The results show that the NdFeO3 phases are concentrated in the NdFeO3 rich layer and in the EOZ, consequently the NdFeO3 powder can be recovered by removing firstly the inner core particles. Figure 6 presents the proposed flowsheet
to recover Nd in the permanent magnet as NdFeO3. The oxidised magnet is firstly crushed in a hammer mill (crusher) to break up the samples into smaller particles and separate the layers. The crushed particles then screened through a 250 µm sieve and due to the different hardness most of the inner core particles will be removed at this stage by reporting to the oversize stream before then sent to the dense medium separator. Various dense liquid such as bromoform, tetrabromoethane (TBE) or Methylene iodide
can be used but non-toxic liquid such as sodium polytungstate (SPT), lithium
metatungstate (LMT) or lithium
heteroplytungstate (LST) is much preferable to achieve 2.8 g/cm3 density cut point. Most of the NdFeO3 rich powder in the separator will report to the underflow (sink) stream, these will then be ground before recycled back to the 250 µm sieve screen.

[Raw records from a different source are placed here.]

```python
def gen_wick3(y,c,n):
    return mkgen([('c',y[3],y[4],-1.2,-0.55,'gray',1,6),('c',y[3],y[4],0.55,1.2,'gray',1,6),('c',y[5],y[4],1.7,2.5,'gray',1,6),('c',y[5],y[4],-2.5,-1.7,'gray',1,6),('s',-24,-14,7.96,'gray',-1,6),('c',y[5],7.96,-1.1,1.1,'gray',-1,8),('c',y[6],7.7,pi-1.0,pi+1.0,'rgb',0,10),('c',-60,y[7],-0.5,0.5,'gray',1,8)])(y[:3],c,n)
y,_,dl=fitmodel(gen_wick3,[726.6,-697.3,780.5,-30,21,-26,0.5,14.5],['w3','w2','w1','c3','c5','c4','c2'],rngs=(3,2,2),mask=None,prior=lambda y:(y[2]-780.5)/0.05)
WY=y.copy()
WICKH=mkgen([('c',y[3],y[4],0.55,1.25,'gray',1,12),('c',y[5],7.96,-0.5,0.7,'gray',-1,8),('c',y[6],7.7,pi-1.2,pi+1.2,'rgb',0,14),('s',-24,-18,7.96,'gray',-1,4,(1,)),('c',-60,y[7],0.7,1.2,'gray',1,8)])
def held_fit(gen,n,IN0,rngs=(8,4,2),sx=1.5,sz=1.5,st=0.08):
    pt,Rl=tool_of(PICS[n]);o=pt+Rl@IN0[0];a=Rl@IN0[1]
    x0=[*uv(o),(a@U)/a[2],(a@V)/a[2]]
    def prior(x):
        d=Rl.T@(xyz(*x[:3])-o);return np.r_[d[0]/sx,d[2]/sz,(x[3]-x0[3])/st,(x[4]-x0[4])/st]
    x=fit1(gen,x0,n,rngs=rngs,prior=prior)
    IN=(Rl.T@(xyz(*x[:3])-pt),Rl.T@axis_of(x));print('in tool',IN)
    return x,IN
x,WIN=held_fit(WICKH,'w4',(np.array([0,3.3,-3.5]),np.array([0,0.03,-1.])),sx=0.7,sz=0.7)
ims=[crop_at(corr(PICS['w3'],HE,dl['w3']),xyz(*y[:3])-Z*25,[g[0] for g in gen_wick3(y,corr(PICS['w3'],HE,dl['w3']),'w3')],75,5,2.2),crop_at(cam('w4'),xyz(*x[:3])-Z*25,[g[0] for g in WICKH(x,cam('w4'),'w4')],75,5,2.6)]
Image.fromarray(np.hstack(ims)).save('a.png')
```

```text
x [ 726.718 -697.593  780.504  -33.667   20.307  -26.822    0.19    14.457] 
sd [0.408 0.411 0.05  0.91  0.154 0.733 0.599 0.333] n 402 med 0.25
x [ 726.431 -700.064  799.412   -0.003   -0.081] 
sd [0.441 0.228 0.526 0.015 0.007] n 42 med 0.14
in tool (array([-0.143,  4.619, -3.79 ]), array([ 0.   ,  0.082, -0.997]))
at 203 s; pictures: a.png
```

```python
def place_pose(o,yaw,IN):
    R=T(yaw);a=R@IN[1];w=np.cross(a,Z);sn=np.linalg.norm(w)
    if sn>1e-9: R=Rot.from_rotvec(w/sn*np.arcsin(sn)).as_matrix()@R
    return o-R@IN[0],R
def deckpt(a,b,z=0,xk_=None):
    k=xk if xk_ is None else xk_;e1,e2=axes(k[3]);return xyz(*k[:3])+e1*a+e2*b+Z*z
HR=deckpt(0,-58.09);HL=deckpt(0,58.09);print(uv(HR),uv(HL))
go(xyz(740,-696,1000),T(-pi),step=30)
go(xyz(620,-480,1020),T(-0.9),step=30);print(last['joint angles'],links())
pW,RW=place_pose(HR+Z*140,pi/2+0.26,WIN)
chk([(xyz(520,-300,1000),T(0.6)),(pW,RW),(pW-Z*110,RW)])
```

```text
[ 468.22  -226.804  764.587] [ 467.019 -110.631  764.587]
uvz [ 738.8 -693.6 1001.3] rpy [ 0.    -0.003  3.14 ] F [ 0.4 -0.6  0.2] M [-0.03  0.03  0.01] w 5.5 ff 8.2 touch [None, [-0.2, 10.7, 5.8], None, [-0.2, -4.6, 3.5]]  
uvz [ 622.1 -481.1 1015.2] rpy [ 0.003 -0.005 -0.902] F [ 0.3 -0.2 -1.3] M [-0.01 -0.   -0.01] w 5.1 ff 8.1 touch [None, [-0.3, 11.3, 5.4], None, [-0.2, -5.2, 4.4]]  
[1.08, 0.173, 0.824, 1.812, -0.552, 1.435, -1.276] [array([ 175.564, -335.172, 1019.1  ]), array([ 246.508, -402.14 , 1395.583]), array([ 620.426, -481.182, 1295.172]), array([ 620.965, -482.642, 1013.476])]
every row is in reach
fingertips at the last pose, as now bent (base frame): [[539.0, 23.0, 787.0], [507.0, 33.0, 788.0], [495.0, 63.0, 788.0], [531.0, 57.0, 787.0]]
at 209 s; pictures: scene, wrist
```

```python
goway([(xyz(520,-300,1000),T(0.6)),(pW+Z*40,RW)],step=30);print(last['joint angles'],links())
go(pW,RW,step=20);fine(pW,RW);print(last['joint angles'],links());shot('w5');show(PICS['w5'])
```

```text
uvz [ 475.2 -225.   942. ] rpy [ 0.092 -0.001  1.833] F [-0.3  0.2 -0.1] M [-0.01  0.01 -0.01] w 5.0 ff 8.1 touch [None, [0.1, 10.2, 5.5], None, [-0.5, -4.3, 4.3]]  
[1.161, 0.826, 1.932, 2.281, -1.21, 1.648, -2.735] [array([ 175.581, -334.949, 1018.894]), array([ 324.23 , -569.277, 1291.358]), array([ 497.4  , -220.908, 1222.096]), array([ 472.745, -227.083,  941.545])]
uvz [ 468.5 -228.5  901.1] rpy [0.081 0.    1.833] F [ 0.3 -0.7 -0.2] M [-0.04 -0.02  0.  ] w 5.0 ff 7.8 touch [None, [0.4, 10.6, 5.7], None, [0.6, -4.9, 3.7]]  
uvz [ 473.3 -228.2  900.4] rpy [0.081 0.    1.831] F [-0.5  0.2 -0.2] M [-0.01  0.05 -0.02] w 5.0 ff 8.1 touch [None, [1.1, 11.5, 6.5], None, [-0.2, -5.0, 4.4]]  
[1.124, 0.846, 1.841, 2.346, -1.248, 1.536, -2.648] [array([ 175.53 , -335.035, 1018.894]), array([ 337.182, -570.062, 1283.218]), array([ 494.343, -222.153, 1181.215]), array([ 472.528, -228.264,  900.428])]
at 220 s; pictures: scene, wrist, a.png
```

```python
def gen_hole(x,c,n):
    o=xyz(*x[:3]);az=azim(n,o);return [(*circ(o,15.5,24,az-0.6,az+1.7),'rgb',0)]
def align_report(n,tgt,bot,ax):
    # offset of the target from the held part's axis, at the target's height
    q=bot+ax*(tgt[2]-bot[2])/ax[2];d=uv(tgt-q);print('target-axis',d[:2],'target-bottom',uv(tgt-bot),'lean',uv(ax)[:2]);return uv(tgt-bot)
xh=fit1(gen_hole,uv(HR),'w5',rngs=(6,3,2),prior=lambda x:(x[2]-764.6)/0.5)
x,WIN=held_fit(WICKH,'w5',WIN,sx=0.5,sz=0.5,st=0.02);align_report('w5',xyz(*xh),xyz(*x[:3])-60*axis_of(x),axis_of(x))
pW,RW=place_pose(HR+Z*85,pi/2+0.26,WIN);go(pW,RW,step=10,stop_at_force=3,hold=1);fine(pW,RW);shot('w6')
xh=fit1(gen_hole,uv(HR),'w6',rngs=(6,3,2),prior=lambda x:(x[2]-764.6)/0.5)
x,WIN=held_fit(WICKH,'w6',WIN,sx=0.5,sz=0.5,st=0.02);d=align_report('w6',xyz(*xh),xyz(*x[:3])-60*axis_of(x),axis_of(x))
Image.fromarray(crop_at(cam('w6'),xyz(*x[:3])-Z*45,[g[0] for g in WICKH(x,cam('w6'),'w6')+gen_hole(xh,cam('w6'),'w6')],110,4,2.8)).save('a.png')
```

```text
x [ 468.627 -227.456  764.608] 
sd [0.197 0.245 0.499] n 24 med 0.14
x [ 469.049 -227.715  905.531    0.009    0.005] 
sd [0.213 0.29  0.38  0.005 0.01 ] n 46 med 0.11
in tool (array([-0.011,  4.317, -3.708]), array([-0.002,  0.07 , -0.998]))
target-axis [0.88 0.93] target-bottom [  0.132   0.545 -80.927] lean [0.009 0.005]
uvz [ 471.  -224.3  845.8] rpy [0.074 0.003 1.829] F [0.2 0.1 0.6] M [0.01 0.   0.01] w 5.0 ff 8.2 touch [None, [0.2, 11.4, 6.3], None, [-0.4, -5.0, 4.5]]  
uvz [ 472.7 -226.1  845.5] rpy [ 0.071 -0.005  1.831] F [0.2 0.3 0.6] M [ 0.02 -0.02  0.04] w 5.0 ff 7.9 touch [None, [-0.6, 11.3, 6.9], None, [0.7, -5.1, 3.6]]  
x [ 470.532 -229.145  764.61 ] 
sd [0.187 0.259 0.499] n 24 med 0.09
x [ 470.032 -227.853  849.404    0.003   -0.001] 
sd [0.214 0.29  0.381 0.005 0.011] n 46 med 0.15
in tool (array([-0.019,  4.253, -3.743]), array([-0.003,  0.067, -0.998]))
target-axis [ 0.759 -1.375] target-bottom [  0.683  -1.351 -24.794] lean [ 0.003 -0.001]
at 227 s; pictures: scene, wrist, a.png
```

The undersize stream will mostly be comprised of particles from the EOZ and NdFeO3 rich layer, consisting of NdFeO3 and Fe2O3. The particles from this stream will then be screened using the 150 µm sieve and the overflow will be sent to the second dense medium with cut point of 2.5 g/cm3. The underflow from this separator will consist mainly NdFeO3 and combined with the underflow from the 150 µm screen, the stream then will go through the magnetic separator to separate the paramagnetic Fe2O3 to the ferromagnetic NdFeO3. In this flowsheet
, it is also proposed that the oxidation
is carried out in air (in an open type furnace
) using a concentrated solar energy
. This will avoid the need to generate heat for high temperature
oxidation
by combustion of fuel. It will also allow the process to be carried out in multiple days.
Conclusion
Permanent magnet oxidised in air at 1100 °C for 27–30 h show formation of separated layer rich of NdFeO3. This layer was found have different hardness and density from the other layers, and that it can be separated physically from the other layer. The mass distribution
of the separated EOZ, NdFeO3 rich and the inner core layer particles were found to be 28.20 mass%, 44.90 mass%, and 26.90 mass% with the average density determined by pycnometer analysis were 2.17 g/cm3, 4.08 g/cm3, and 2.5 g/cm3 respectively. The estimated NdFeO3 in the NdFeO3 rich layer was 78.80 mass%. A flowsheet
to recover Nd as NdFeO3 using series of density and magnetic separation
after oxidation
in air using concentrated solar energy
was developed and the estimated NdFeO3 powder recovered based on mass balance
was 35.38 mass%. This study is a preliminary work for the development of a more comprehensive approach in recovering
Nd in the form of NdFeO3. It is hoped that this work will stimulate others to refine the process.